Scan through the generated assembly code to examine the code generated for the "for-loop" and the "if" statements. Also notice how the "array" and "size" arguments to min() are passed in the registers $4 and $5, and min()'s return value is placed in $2. This is an example of the procedure linking convention discussed in class.

Selection sort is a classic sorting algorithm.  It operates iteratively by enforcing the invariant that the element in position i must be smaller than all elements in positions i+n after i iterations.  For example, after the first iteration, the element in the first position is less than all later elements. Another way to state this is that the algorithm puts the smallest element first, then it puts the smallest of the remaining elements second, then it puts the smallest of the remaining element third, etc.  The outcome is a sorted array.

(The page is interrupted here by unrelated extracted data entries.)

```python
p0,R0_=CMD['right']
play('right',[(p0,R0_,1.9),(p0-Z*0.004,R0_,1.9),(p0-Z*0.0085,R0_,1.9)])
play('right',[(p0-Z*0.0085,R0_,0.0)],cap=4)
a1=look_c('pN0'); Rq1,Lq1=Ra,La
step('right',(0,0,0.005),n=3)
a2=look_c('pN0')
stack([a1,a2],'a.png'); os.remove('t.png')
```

The implementation shown below, specifies the position of the next minimum element using a pointer variable 'p', which is initialized to the address of 'a'.  In subsequent iterations, p is set to point to subsequent elements of 'a' using the ++ operator.

#define N 8
#define SWAP(X,Y) {register int t = X; X = Y; Y = t;}

int a[N] = { 6, 5, 8, 4, 2, 7, 1, 3 };

int min(int array[], int size) {
    int i;
    int minIndex = 0;
    int minValue = array[0];
    for (i = 1; i < size; i++)
        if (array[i] < minValue) {
            minValue = array[i];
            minIndex = i;
        }
    return minIndex;
}

main() {
    int i, j;
    int *p = a;
    for (i = 0; i < N-1; i++) {
        j = min(p,N-i);
        SWAP(a[i],a[i+j]);
        p++;
    }
}

Set a breakpoint at the "halt:" label, and then run the program. You can verify that the array "a" is sorted using a memory dump. Simply enter any address or label (in this case enter "a") into the textbox  to the right of the "Memory Dump" button and then press [Memory Dump]. This should popup a dialog showing the contents of memory locations following the specified address.

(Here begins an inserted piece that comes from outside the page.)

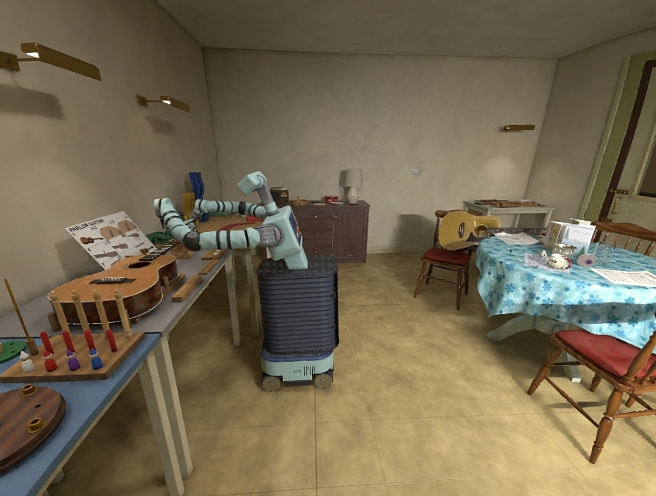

Note that the "array" argument to "min()" is an address of a memory location. This illustrates an important use of pointers seen in many programming languages. Arguments can either be a pointer to a variable in memory, which then can be accessed and modified by the called function (call-by-reference), or a argument can be a copy of the contents of a variable, which can be used by the calling function, but changes to it are invisible to the calling function (call-by-value). In C arrays and composite data structures are passed using call-by-reference, while built-in data types (char, short, int, float, and double) are passed using call-by-value. However, it is possible to specfiy call-by-reference for a built-in type  using the "address-of" operator (e.x. foo(&x);) and declaring the corresponding function argument as a pointer type (e.x. int foo(int *x) { ... }).

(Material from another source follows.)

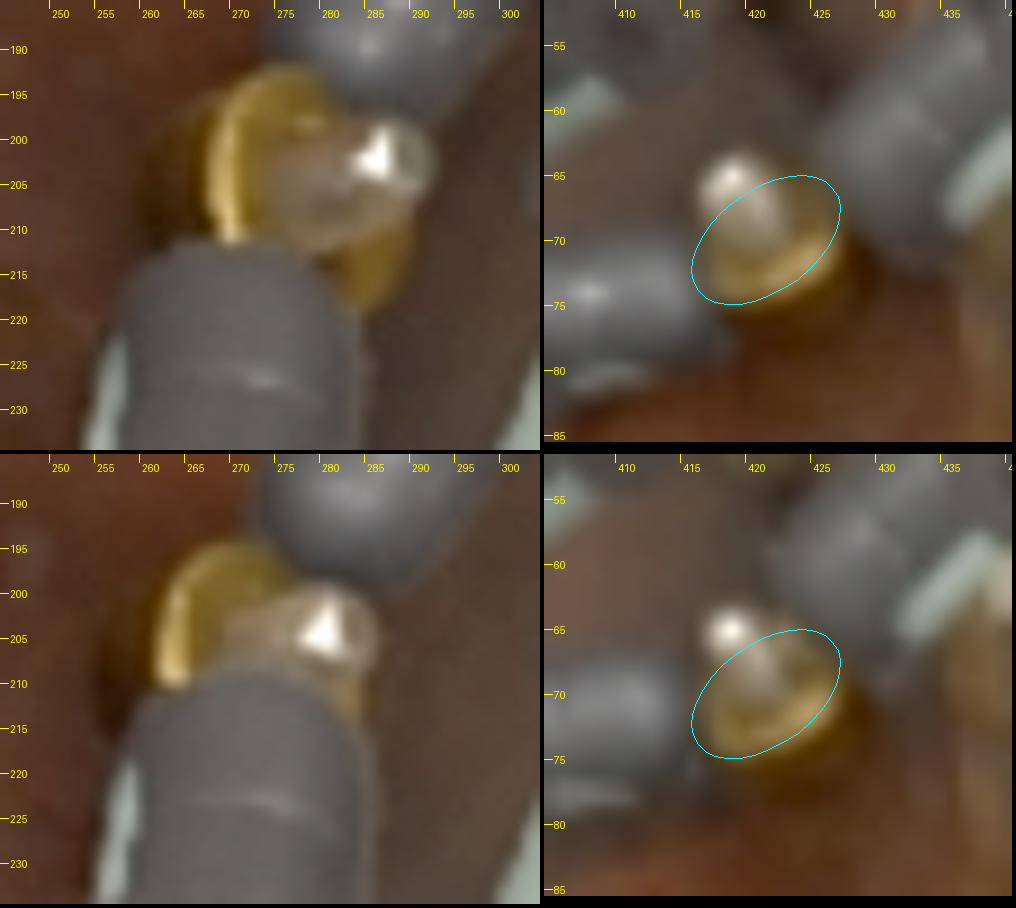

An alternative to selection sort is the faster "quick sort" algorithm.  Rather than searching for the smallest remaining value in each pass, quick sort chooses a "pivot" value and partitions the array values according to those that are above and below the pivot value. It then "quick sorts" the two partitions. It continues in this fashion until the partition is only one value, in which case there is nothing to do, so it returns. The version of "quick sort" shown below operates in place. This means that after partitioning, lower values are located at array entries with smaller indices than the pivot value and higher values are at higher indices. Compile and load into the simulator the code shown below.

#define N 8
#define SWAP(X,Y) {register int t = X; X = Y; Y = t;}

int a[N] = { 6, 5, 8, 4, 2, 7, 1, 3 };

void quicksort(int array[], int low, int high) {
    int pivot,i,j,k;
    if (low < high) {
        k = (low+high)>>1;
	SWAP(array[low],array[k]);
	pivot = array[low];
	i = low+1;
	j = high;
	while (i <= j) {
            while ((i <= high) && (array[i] <= pivot))
                i++;
            while ((j >= low) && (array[j] > pivot))
	        j--;
            if (i < j)
                SWAP(array[i],array[j]);
        }
	SWAP(array[low],array[j]);
        quicksort(array, low, j-1);
        quicksort(array, j+1, high);
    }
}

main() {
    quicksort(a,0,N-1);
}

Step through the first call to quicksort. Notice how, after the second SWAP() macro finishes executing, the array contents are partitioned.